Family members began searching for Amaya Guardado after he went missing June 28. His brother discovered his body a few days later.
Amaya Guardado's father, Santos Amaya, said his son began attending the school months before his death. Amaya said his son — the youngest of six siblings — wanted to learn how to be a mechanic, but the family didn't know the school took in students with criminal records.
He said his son was roommates with Arbelo, who the police report describes as the primary attacker in the group accused of killing Amaya Guardado. Police haven't disclosed any motive in the death.
Amaya Guardado's parents said he was a quiet boy who kept to himself for the most part and never bothered anyone.
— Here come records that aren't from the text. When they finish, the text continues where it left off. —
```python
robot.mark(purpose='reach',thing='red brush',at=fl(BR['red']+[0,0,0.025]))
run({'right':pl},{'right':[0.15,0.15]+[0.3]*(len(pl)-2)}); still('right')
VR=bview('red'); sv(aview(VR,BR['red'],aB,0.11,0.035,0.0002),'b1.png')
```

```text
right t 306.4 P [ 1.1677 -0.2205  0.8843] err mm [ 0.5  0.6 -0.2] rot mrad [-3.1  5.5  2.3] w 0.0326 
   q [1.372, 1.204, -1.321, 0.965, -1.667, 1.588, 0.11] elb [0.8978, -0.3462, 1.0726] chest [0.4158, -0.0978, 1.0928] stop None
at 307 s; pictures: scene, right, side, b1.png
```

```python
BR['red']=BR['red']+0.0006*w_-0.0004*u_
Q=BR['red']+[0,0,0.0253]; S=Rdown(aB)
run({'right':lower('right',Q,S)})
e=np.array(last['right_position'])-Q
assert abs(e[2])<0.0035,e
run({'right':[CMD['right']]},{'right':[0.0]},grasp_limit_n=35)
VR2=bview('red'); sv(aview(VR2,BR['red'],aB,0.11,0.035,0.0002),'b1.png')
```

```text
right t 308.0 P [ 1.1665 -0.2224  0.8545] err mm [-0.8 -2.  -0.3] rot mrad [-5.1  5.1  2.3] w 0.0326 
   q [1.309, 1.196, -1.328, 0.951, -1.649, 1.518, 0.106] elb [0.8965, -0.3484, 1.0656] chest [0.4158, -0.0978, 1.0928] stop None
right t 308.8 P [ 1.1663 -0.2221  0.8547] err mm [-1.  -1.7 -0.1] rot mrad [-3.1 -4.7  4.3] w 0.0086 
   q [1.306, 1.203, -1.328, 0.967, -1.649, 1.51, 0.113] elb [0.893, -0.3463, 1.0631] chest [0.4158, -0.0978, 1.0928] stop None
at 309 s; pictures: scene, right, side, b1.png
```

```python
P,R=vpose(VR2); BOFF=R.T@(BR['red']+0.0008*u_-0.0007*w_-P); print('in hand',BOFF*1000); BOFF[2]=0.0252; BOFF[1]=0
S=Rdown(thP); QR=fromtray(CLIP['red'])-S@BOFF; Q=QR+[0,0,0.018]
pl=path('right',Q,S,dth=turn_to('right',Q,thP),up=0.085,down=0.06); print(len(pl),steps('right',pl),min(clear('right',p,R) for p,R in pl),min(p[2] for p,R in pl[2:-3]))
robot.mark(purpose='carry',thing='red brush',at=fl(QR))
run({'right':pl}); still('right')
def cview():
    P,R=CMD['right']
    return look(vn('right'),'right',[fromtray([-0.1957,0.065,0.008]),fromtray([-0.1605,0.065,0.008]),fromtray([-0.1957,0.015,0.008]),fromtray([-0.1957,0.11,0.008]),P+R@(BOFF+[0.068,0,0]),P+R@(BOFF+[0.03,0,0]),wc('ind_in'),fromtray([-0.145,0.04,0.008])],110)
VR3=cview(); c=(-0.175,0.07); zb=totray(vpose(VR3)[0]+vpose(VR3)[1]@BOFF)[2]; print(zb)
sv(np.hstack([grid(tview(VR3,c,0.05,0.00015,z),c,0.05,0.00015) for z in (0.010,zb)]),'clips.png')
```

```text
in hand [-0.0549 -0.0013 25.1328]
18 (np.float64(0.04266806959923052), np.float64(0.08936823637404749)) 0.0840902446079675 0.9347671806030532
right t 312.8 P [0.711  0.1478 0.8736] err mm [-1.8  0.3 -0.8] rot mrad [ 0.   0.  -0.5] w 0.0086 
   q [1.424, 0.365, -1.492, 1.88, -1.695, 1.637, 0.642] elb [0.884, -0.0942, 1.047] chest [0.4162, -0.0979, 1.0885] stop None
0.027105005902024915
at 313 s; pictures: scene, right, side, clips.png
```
The parents said they believe the suspects had been bullying the younger, bespectacled boy and taking money from him before his death.
"When you go there, they only show you the good," Santos Amaya said of the school, speaking in Spanish. "They don't show you the ugly."
A telephone message left late Friday with the U.S. Department of Labor wasn't immediately returned. In a statement released Wednesday, a Labor Department spokesman said security is their top priority.
In the arrest report, police said Strickland complained about missing the start of the beating because she walked away to urinate in the woods.
The school is located in a remote area of Miami-Dade and is surrounded by wooded areas, with small roads leading into the woods but nowhere else.
According to the report, Amaya Guardado was ordered to lie in the shallow grave after the initial attack, but he made one last attempt to fight off the assailants. That's when police say Arbelo struck Amaya Guardado several more times with the machete until his face caved in. The suspects then pushed Amaya Guardado into the grave and buried him, according to the report. Strickland and another suspect stayed behind after the killing to have sex, it added.
The suspects cleaned up the scene, burned the victim's belonging and their own clothes and got rid of the weapon, authorities said.
Strickland was charged Wednesday, while Arbelo, Lucas and Colon were arrested last week. An attorney for Lucas said he couldn't comment on the case. An attorney listed for Colon and Strickland said he had withdrawn from the case, and it wasn't immediately clear if replacements had been assigned. An attorney listed for Arbelo didn't return calls or emails.
Attempts by The Associated Press to reach family members of the suspects have been unsuccessful.